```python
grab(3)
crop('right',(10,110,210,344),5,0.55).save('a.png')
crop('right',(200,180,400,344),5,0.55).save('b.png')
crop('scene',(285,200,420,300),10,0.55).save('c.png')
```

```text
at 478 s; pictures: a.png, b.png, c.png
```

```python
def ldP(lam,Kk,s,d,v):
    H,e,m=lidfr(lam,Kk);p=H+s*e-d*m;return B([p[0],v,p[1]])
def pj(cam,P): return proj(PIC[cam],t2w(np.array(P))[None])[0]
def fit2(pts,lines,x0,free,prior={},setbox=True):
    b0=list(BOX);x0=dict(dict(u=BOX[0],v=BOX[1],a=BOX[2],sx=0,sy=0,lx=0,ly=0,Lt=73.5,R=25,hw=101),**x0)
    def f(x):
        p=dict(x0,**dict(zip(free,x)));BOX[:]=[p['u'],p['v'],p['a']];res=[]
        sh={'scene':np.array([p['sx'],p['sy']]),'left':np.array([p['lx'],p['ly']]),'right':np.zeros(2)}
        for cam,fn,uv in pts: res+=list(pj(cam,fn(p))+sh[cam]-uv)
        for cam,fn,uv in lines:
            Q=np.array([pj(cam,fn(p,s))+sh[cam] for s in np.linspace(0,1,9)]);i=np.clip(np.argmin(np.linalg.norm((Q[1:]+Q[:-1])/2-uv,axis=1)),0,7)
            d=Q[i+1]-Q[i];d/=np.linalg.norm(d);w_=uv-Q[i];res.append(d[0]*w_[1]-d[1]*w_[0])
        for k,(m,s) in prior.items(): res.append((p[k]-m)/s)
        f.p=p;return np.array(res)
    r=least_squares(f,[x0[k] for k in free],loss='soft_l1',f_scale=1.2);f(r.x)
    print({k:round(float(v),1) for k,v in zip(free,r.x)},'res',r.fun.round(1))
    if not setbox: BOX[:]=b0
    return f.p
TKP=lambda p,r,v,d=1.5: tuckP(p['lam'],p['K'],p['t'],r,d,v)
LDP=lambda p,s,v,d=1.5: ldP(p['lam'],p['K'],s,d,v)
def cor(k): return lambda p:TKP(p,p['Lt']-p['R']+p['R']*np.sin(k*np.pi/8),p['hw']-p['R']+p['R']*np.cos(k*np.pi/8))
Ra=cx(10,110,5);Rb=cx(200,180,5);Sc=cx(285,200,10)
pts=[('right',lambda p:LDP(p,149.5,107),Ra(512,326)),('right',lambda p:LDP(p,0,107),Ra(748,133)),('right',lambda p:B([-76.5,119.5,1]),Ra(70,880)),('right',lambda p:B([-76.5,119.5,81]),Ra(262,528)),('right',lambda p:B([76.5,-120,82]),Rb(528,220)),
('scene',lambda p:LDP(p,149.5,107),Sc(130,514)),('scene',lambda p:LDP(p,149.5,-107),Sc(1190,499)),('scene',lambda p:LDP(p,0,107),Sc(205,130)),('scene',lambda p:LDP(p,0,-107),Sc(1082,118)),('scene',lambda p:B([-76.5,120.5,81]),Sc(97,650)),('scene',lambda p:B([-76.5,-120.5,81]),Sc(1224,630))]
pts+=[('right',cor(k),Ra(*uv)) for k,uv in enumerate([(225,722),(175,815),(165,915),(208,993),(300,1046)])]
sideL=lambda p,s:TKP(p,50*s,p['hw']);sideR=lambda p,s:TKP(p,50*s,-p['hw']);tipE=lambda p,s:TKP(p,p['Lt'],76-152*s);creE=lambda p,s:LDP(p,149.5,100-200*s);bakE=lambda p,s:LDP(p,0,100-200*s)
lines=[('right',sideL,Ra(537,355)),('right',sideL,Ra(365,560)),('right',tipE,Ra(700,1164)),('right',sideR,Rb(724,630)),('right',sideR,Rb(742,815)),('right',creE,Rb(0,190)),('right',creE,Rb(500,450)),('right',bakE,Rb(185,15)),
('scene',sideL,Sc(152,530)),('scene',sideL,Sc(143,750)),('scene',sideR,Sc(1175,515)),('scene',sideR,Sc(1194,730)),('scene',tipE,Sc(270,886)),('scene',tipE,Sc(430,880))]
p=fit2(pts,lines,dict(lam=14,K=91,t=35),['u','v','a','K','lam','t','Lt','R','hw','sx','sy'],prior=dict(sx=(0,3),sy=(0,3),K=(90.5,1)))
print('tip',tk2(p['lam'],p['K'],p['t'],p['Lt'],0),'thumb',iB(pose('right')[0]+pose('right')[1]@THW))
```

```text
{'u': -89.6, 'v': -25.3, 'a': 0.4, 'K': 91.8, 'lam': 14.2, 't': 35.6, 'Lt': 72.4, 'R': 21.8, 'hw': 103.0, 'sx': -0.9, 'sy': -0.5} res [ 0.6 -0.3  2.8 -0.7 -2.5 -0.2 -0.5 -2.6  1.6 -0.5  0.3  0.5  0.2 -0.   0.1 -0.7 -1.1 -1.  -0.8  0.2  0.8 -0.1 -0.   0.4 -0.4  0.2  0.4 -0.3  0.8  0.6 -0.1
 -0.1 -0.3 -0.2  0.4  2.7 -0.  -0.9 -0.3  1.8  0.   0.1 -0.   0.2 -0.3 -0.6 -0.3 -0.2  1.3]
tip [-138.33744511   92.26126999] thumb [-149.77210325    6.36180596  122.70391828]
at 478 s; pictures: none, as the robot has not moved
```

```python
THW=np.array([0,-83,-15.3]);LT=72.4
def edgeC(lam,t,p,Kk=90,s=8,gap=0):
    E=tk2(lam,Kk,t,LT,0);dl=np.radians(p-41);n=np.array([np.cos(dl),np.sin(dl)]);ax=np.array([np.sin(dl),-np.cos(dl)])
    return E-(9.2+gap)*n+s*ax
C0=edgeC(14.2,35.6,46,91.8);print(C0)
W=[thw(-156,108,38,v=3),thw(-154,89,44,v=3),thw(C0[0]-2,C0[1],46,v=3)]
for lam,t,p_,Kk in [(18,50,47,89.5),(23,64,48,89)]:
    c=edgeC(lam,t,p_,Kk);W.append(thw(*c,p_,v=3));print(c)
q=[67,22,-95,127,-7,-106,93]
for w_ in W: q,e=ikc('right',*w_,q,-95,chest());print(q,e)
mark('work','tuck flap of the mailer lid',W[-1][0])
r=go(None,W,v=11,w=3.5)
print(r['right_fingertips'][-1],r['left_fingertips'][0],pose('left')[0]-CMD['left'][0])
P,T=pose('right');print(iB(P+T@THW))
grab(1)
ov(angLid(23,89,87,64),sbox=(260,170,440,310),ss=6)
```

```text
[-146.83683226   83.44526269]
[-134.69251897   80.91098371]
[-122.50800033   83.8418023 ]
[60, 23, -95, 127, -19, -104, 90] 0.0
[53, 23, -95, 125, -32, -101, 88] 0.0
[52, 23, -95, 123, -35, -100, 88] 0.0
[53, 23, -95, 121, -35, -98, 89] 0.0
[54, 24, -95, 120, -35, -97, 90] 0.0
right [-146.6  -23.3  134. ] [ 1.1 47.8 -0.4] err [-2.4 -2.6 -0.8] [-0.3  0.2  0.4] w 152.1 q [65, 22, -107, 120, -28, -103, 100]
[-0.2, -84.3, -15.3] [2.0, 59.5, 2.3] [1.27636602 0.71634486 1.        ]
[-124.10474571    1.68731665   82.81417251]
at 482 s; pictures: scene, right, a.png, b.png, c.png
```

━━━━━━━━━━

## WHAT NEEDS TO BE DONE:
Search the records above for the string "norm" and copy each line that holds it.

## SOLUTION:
            Q=np.array([pj(cam,fn(p,s))+sh[cam] for s in np.linspace(0,1,9)]);i=np.clip(np.argmin(np.linalg.norm((Q[1:]+Q[:-1])/2-uv,axis=1)),0,7)
            d=Q[i+1]-Q[i];d/=np.linalg.norm(d);w_=uv-Q[i];res.append(d[0]*w_[1]-d[1]*w_[0])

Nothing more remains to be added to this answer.